Евангелие от Иуды - Саймон Моуэр 15 стр.


Дов провел их к отверстию позади пещеры – узкой расселине в камне, которая являлась проходом в следующую камеру. Им пришлось встать на четвереньки. Лео чувствовал тяжесть камня над собой и вокруг себя; скала давила на него. Постепенно его охватывала паника. "Скала веков, разверзнись для меня, позволь мне укрыться в тебе", – вспомнилось ему. Но здесь негде было спрятаться; здесь, в безвоздушном чреве земли.

Ползший впереди Агрон неуверенно встал. Внутренняя камера была как раз достаточной высоты, чтобы стоять на полусогнутых ногах, втянув голову в плечи. Над выемкой в каменном полу сидели на корточках двое. Единственный источник света – фонарь – был у них. Свет горел прямо у них под пальцами, как на картинах Караваджо; казалось, он исходил из объекта, который они исследовали. Лео глянул через плечо Агрона. В расселине лежала горстка обломков: изогнутый носик кувшина и бурые глиняные черепки, похожие на размозженную голову. Тщетно пытаясь обуздать панику, Лео постарался сосредоточиться на словах Агрона.

– В определенное время, судя по всему, наблюдалось смещение земной коры. Земля провалилась и разбила кувшин. – Агрон жестами изобразил столкновение черепков. – Папирус мы извлекли практически целиком, а теперь пытаемся выкопать все остальное.
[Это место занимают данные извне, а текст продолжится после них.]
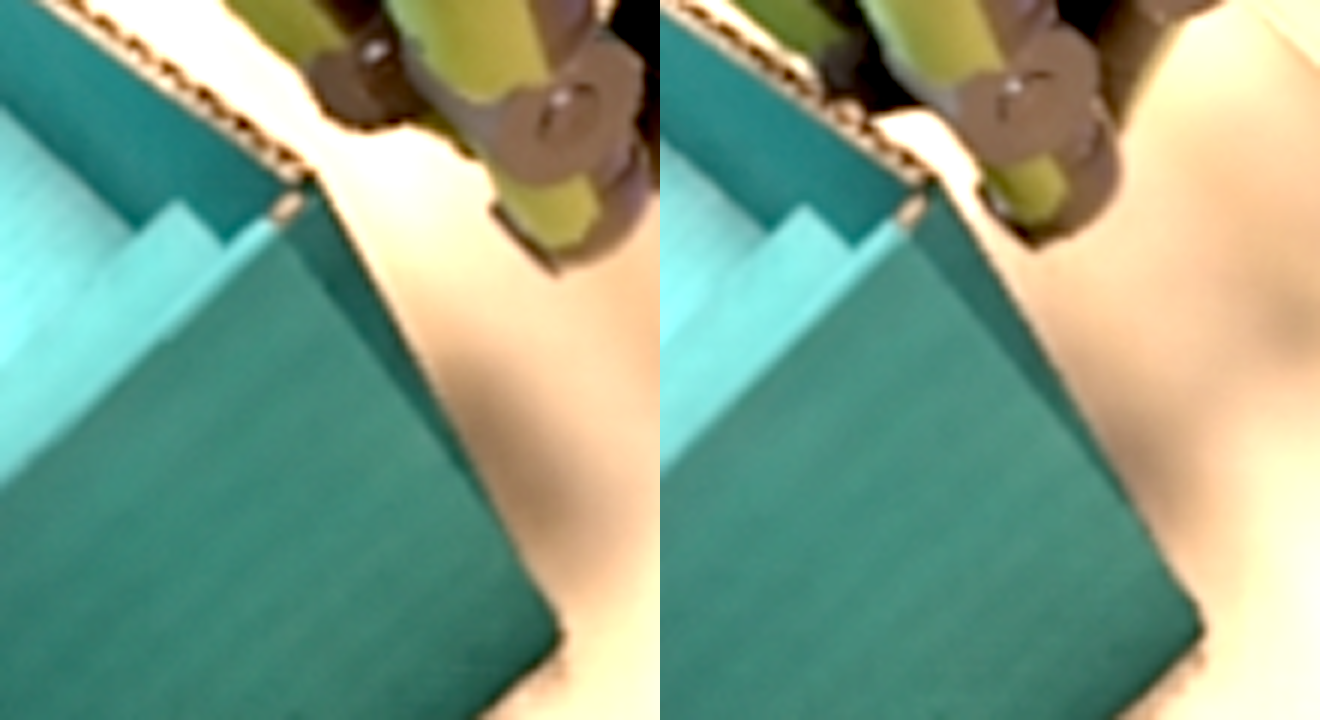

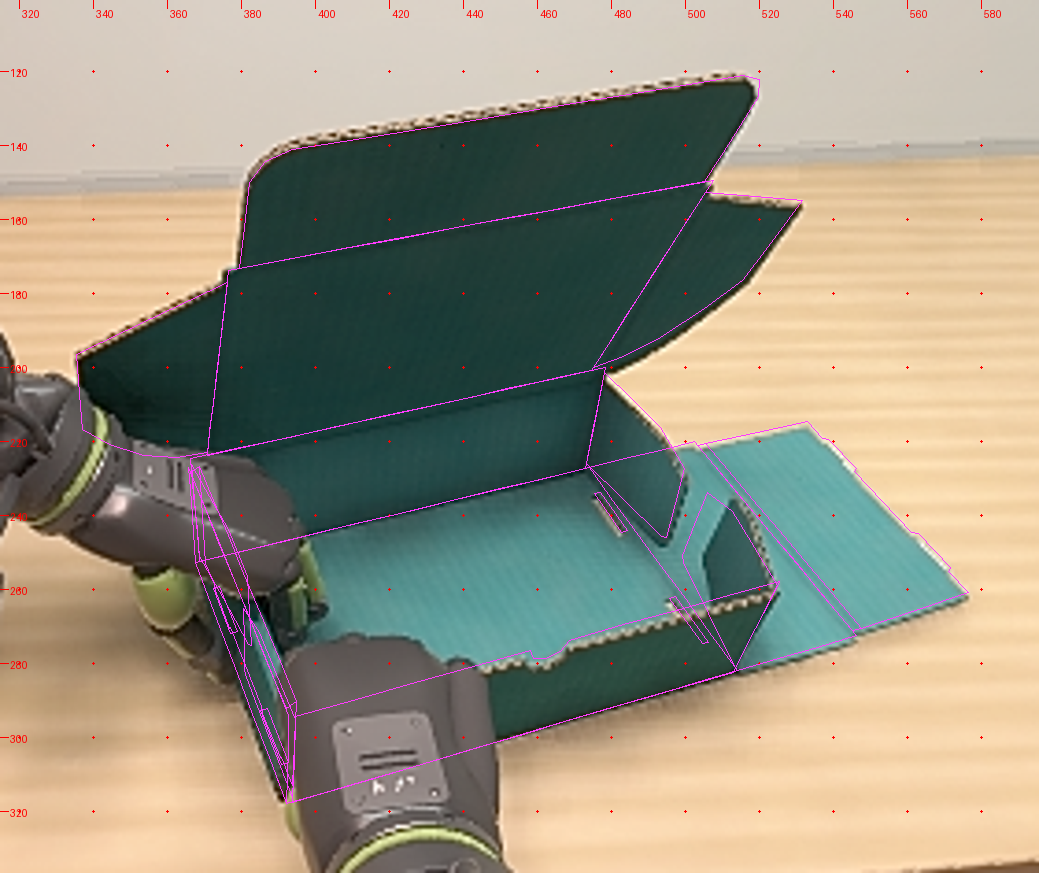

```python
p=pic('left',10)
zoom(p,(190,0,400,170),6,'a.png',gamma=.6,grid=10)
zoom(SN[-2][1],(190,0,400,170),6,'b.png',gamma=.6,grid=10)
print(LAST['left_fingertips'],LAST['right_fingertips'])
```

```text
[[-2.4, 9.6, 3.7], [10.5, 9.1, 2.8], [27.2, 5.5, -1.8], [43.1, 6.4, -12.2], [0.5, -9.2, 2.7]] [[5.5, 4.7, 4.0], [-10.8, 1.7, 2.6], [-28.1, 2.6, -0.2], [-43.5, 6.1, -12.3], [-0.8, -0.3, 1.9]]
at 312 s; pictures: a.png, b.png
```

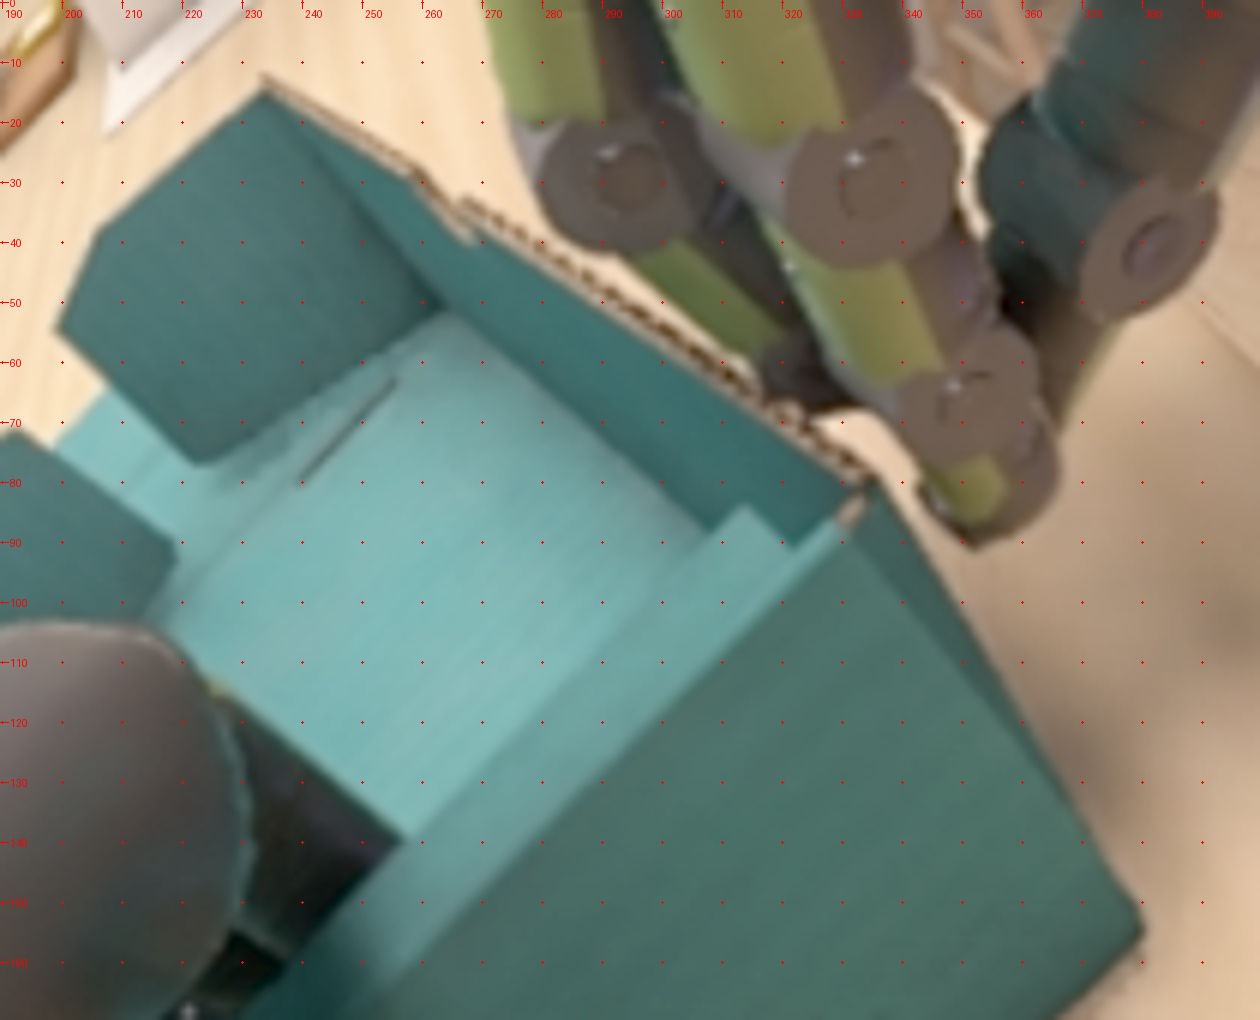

Мы думали, нам удастся разобрать имя на папирусе, – сказал он. – Мы предположили, что имя это – Юдас. И, возможно, Симеон. Но здесь никто не знает греческого. Вы же видели папирус. Каковы ваши соображения?

– Вполне возможно.

– И кто же эти люди?

– Это были довольно распространенные имена.

Археологи работали подобно хирургам на месте аварии: оказывали первую помощь, облегчали боль в сломанных костях, а застрявшие в искореженном металле конечности осторожно вынимали. Специальными кисточками они усердно стирали грязь, будто вычищая рану, и выискивали тех, кто сумел выжить в катастрофе времен.

– Что-нибудь еще? – спросил Лео. – Мне хотелось бы вернуться на свежий воздух. – Паника – ощутимая, материальная – скапливалась в груди. Камни давили сверху, обстоятельства же – со всех сторон.

Агрон оглянулся. Черты его лица в тусклом свете фонаря обрели торжественную строгость, стали практически библейскими, чертами пророка.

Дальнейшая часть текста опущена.